The federal district court for the Southern District of Florida ruled that a wellness program requiring employees to complete a health risk assessment and a finger-stick blood test or pay a $20-per-pay period penalty was permissible under the Americans with Disabilities Act (ADA). Seff v. Broward County, No 10 cv 61437 (S.D. Fla. Apr. 11, 2011). As background, the ADA generally prohibits employee medical examinations or inquiries that are not job-related and consistent with business necessity. Exceptions to this prohibition exist for "voluntary wellness programs" and "bona fide benefit plans" that are based on underwriting risks, clarifying risks or administering risks.

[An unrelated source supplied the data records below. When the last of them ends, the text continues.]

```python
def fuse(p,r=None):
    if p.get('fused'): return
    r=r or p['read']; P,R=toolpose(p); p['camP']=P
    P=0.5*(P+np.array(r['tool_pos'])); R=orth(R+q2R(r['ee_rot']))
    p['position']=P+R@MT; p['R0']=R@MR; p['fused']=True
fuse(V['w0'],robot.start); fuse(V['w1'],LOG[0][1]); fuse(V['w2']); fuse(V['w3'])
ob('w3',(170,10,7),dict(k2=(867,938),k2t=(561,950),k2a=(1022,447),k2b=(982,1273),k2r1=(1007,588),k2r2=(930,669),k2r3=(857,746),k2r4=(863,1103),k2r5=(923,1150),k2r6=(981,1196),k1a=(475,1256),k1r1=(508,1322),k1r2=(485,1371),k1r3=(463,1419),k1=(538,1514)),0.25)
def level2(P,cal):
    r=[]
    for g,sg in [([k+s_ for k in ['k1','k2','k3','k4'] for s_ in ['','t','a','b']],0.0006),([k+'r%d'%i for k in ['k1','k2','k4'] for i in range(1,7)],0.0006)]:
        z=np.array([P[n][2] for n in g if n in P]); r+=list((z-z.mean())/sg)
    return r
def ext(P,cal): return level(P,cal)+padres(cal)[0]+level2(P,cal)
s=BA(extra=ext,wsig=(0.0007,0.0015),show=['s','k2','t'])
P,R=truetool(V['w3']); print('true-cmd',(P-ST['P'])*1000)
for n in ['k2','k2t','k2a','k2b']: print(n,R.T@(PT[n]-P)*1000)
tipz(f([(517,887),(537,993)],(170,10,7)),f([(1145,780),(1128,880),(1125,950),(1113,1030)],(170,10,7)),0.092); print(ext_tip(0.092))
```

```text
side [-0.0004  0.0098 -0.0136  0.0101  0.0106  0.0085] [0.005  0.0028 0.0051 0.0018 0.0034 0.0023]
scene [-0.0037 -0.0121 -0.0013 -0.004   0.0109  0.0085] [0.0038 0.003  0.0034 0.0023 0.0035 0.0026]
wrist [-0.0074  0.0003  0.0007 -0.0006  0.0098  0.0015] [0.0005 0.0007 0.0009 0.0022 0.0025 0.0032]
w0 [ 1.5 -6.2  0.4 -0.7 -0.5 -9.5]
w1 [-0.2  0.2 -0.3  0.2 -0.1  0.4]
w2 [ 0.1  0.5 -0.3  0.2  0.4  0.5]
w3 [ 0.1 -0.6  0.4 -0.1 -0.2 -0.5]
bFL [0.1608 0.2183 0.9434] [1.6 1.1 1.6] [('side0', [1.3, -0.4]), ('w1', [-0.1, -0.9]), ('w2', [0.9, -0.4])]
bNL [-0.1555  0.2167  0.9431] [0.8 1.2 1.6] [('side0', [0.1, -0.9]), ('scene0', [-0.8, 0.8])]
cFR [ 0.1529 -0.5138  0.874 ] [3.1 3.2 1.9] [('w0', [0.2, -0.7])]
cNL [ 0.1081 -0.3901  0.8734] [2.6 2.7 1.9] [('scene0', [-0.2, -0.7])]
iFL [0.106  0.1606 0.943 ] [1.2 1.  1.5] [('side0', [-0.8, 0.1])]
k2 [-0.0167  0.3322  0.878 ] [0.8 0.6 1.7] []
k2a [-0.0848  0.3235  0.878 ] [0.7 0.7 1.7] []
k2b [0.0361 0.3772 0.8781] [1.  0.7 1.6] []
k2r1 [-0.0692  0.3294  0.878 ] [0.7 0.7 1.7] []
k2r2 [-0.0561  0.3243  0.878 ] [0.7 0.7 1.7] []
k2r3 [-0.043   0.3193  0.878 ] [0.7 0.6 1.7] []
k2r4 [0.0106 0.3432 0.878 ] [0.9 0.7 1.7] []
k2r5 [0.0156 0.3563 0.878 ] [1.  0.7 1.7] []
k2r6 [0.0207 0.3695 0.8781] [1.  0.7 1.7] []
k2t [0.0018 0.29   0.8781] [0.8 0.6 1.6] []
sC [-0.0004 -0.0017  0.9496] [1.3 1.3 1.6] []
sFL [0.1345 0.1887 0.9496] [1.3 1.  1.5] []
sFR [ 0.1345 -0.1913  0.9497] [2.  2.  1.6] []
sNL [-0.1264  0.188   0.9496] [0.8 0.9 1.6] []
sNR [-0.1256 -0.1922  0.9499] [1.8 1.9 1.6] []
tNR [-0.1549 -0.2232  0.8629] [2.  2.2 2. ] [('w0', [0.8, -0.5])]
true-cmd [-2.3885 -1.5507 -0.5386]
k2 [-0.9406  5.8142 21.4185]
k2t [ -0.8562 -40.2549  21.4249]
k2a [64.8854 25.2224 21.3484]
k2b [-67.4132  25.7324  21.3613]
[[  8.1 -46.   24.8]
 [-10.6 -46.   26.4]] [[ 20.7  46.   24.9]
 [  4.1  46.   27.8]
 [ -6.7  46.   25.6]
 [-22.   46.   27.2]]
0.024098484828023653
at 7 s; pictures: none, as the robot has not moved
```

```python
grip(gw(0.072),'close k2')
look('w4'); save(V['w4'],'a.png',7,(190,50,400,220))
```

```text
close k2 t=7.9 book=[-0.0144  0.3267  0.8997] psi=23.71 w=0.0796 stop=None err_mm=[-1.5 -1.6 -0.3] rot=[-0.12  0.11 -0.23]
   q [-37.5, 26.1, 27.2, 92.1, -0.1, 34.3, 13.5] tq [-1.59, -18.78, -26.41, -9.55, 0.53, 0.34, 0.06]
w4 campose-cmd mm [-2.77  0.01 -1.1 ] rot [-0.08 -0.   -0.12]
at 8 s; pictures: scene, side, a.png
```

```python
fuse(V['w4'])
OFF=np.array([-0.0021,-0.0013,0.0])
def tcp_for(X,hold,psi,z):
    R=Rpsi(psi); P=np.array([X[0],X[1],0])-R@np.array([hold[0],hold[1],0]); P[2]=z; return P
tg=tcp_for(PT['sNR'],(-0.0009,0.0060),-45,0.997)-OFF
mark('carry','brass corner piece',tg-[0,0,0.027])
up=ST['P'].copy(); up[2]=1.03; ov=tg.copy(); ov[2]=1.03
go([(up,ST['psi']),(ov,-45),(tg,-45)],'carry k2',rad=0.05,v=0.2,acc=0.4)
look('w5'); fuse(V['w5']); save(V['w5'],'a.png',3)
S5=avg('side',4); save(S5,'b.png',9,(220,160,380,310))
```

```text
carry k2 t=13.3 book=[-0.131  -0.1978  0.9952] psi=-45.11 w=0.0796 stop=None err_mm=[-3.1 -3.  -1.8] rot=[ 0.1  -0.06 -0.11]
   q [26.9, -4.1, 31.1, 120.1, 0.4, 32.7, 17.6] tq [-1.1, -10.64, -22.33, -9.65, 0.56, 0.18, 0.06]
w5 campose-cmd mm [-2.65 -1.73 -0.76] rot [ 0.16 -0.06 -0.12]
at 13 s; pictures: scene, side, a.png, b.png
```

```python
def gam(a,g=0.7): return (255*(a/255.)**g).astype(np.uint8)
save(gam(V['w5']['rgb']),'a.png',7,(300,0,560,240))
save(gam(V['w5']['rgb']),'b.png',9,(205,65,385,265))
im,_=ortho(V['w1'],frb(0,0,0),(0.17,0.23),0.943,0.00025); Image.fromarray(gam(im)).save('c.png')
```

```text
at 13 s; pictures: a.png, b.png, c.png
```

The district court found that the wellness program administered and paid for by Broward County's insurer was a term of the County's health plan. The court then held that the wellness program satisfied the safe harbor provision for bona fide benefit programs because the program was designed to develop and administer present and future benefit plans using accepted principles of risk assessment.
Reinhart Comment: Because the district court relied on the ADA exception for bona fide benefit plans, it avoided reviewing whether the wellness program would be considered "voluntary" under the ADA. The Equal Employment Opportunity Commission (EEOC) has questioned whether a wellness program that imposes a penalty for failing to participate would be truly "voluntary" and it remains to be seen whether the EEOC or other courts will find the rationale in Seff persuasive for upholding other wellness programs with penalties for nonparticipation.